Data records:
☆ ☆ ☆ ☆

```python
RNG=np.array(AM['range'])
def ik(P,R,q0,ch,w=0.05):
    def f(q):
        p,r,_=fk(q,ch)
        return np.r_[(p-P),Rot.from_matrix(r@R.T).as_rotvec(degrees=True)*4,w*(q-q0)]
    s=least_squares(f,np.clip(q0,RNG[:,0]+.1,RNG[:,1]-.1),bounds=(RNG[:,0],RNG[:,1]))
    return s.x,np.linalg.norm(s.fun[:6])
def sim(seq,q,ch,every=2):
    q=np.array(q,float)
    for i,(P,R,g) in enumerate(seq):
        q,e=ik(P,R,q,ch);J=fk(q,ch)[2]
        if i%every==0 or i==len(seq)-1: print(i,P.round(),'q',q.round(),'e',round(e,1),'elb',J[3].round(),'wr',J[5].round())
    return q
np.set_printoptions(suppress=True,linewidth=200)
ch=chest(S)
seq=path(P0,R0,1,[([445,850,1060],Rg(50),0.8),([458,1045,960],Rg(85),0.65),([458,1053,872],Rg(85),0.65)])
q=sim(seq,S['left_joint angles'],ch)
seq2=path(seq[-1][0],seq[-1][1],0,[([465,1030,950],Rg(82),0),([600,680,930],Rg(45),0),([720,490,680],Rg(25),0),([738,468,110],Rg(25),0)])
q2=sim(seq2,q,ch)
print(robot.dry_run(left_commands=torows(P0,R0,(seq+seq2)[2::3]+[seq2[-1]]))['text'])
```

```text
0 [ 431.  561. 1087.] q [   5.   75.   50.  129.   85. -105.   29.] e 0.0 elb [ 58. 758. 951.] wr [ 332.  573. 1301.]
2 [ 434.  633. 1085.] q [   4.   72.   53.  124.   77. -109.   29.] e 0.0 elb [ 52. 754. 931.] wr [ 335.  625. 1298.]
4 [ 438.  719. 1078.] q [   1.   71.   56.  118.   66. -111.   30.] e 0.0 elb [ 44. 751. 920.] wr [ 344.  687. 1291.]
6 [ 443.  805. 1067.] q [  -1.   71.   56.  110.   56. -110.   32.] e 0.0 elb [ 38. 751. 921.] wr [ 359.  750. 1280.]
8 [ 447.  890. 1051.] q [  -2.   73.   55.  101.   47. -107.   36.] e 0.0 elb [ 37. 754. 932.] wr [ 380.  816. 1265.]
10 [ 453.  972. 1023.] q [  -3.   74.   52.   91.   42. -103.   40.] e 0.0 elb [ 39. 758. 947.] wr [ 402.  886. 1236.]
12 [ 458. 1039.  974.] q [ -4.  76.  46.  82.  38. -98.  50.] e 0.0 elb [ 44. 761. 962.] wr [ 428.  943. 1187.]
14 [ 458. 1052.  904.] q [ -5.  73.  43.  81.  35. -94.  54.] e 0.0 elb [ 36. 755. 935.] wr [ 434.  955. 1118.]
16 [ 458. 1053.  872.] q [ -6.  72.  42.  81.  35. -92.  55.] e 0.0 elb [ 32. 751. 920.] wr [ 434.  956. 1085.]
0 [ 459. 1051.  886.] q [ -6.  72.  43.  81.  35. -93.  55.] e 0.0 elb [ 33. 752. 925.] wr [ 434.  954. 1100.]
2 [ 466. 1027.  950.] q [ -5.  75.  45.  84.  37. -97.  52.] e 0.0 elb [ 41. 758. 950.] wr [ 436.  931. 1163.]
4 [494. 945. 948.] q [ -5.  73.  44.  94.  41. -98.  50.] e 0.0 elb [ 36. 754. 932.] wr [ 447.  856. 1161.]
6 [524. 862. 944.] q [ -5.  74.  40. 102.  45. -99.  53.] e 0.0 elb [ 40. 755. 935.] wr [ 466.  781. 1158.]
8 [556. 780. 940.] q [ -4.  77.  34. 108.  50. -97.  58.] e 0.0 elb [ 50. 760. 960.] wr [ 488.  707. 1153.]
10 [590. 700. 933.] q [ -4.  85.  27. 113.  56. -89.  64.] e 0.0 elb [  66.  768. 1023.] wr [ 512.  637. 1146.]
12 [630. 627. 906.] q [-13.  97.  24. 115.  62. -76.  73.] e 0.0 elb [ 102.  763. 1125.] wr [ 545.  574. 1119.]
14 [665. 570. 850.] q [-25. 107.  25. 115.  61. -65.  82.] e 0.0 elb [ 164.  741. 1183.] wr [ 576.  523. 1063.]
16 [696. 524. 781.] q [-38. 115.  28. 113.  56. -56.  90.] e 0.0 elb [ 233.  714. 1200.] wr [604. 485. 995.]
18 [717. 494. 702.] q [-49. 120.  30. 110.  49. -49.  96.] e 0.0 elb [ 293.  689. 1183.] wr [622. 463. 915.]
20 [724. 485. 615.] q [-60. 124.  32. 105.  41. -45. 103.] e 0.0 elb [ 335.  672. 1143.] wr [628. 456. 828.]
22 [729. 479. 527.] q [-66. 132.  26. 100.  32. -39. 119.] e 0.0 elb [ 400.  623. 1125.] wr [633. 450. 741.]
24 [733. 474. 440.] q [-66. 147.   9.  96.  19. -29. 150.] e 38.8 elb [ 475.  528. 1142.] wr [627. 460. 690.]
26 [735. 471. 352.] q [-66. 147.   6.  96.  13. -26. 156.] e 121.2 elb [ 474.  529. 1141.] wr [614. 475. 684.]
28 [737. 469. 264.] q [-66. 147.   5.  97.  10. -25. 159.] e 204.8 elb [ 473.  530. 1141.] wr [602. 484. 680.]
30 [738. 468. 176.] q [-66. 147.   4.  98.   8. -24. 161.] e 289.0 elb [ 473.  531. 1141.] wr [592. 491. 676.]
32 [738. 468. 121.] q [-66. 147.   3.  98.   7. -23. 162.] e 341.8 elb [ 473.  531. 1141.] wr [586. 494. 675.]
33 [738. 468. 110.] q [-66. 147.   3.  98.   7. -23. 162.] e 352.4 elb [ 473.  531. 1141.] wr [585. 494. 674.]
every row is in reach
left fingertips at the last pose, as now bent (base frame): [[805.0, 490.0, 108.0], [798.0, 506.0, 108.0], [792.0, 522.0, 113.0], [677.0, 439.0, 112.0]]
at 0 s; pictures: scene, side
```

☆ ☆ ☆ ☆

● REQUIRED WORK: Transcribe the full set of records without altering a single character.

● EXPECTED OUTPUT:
```python
RNG=np.array(AM['range'])
def ik(P,R,q0,ch,w=0.05):
    def f(q):
        p,r,_=fk(q,ch)
        return np.r_[(p-P),Rot.from_matrix(r@R.T).as_rotvec(degrees=True)*4,w*(q-q0)]
    s=least_squares(f,np.clip(q0,RNG[:,0]+.1,RNG[:,1]-.1),bounds=(RNG[:,0],RNG[:,1]))
    return s.x,np.linalg.norm(s.fun[:6])
def sim(seq,q,ch,every=2):
    q=np.array(q,float)
    for i,(P,R,g) in enumerate(seq):
        q,e=ik(P,R,q,ch);J=fk(q,ch)[2]
        if i%every==0 or i==len(seq)-1: print(i,P.round(),'q',q.round(),'e',round(e,1),'elb',J[3].round(),'wr',J[5].round())
    return q
np.set_printoptions(suppress=True,linewidth=200)
ch=chest(S)
seq=path(P0,R0,1,[([445,850,1060],Rg(50),0.8),([458,1045,960],Rg(85),0.65),([458,1053,872],Rg(85),0.65)])
q=sim(seq,S['left_joint angles'],ch)
seq2=path(seq[-1][0],seq[-1][1],0,[([465,1030,950],Rg(82),0),([600,680,930],Rg(45),0),([720,490,680],Rg(25),0),([738,468,110],Rg(25),0)])
q2=sim(seq2,q,ch)
print(robot.dry_run(left_commands=torows(P0,R0,(seq+seq2)[2::3]+[seq2[-1]]))['text'])
```

```text
0 [ 431.  561. 1087.] q [   5.   75.   50.  129.   85. -105.   29.] e 0.0 elb [ 58. 758. 951.] wr [ 332.  573. 1301.]
2 [ 434.  633. 1085.] q [   4.   72.   53.  124.   77. -109.   29.] e 0.0 elb [ 52. 754. 931.] wr [ 335.  625. 1298.]
4 [ 438.  719. 1078.] q [   1.   71.   56.  118.   66. -111.   30.] e 0.0 elb [ 44. 751. 920.] wr [ 344.  687. 1291.]
6 [ 443.  805. 1067.] q [  -1.   71.   56.  110.   56. -110.   32.] e 0.0 elb [ 38. 751. 921.] wr [ 359.  750. 1280.]
8 [ 447.  890. 1051.] q [  -2.   73.   55.  101.   47. -107.   36.] e 0.0 elb [ 37. 754. 932.] wr [ 380.  816. 1265.]
10 [ 453.  972. 1023.] q [  -3.   74.   52.   91.   42. -103.   40.] e 0.0 elb [ 39. 758. 947.] wr [ 402.  886. 1236.]
12 [ 458. 1039.  974.] q [ -4.  76.  46.  82.  38. -98.  50.] e 0.0 elb [ 44. 761. 962.] wr [ 428.  943. 1187.]
14 [ 458. 1052.  904.] q [ -5.  73.  43.  81.  35. -94.  54.] e 0.0 elb [ 36. 755. 935.] wr [ 434.  955. 1118.]
16 [ 458. 1053.  872.] q [ -6.  72.  42.  81.  35. -92.  55.] e 0.0 elb [ 32. 751. 920.] wr [ 434.  956. 1085.]
0 [ 459. 1051.  886.] q [ -6.  72.  43.  81.  35. -93.  55.] e 0.0 elb [ 33. 752. 925.] wr [ 434.  954. 1100.]
2 [ 466. 1027.  950.] q [ -5.  75.  45.  84.  37. -97.  52.] e 0.0 elb [ 41. 758. 950.] wr [ 436.  931. 1163.]
4 [494. 945. 948.] q [ -5.  73.  44.  94.  41. -98.  50.] e 0.0 elb [ 36. 754. 932.] wr [ 447.  856. 1161.]
6 [524. 862. 944.] q [ -5.  74.  40. 102.  45. -99.  53.] e 0.0 elb [ 40. 755. 935.] wr [ 466.  781. 1158.]
8 [556. 780. 940.] q [ -4.  77.  34. 108.  50. -97.  58.] e 0.0 elb [ 50. 760. 960.] wr [ 488.  707. 1153.]
10 [590. 700. 933.] q [ -4.  85.  27. 113.  56. -89.  64.] e 0.0 elb [  66.  768. 1023.] wr [ 512.  637. 1146.]
12 [630. 627. 906.] q [-13.  97.  24. 115.  62. -76.  73.] e 0.0 elb [ 102.  763. 1125.] wr [ 545.  574. 1119.]
14 [665. 570. 850.] q [-25. 107.  25. 115.  61. -65.  82.] e 0.0 elb [ 164.  741. 1183.] wr [ 576.  523. 1063.]
16 [696. 524. 781.] q [-38. 115.  28. 113.  56. -56.  90.] e 0.0 elb [ 233.  714. 1200.] wr [604. 485. 995.]
18 [717. 494. 702.] q [-49. 120.  30. 110.  49. -49.  96.] e 0.0 elb [ 293.  689. 1183.] wr [622. 463. 915.]
20 [724. 485. 615.] q [-60. 124.  32. 105.  41. -45. 103.] e 0.0 elb [ 335.  672. 1143.] wr [628. 456. 828.]
22 [729. 479. 527.] q [-66. 132.  26. 100.  32. -39. 119.] e 0.0 elb [ 400.  623. 1125.] wr [633. 450. 741.]
24 [733. 474. 440.] q [-66. 147.   9.  96.  19. -29. 150.] e 38.8 elb [ 475.  528. 1142.] wr [627. 460. 690.]
26 [735. 471. 352.] q [-66. 147.   6.  96.  13. -26. 156.] e 121.2 elb [ 474.  529. 1141.] wr [614. 475. 684.]
28 [737. 469. 264.] q [-66. 147.   5.  97.  10. -25. 159.] e 204.8 elb [ 473.  530. 1141.] wr [602. 484. 680.]
30 [738. 468. 176.] q [-66. 147.   4.  98.   8. -24. 161.] e 289.0 elb [ 473.  531. 1141.] wr [592. 491. 676.]
32 [738. 468. 121.] q [-66. 147.   3.  98.   7. -23. 162.] e 341.8 elb [ 473.  531. 1141.] wr [586. 494. 675.]
33 [738. 468. 110.] q [-66. 147.   3.  98.   7. -23. 162.] e 352.4 elb [ 473.  531. 1141.] wr [585. 494. 674.]
every row is in reach
left fingertips at the last pose, as now bent (base frame): [[805.0, 490.0, 108.0], [798.0, 506.0, 108.0], [792.0, 522.0, 113.0], [677.0, 439.0, 112.0]]
at 0 s; pictures: scene, side
```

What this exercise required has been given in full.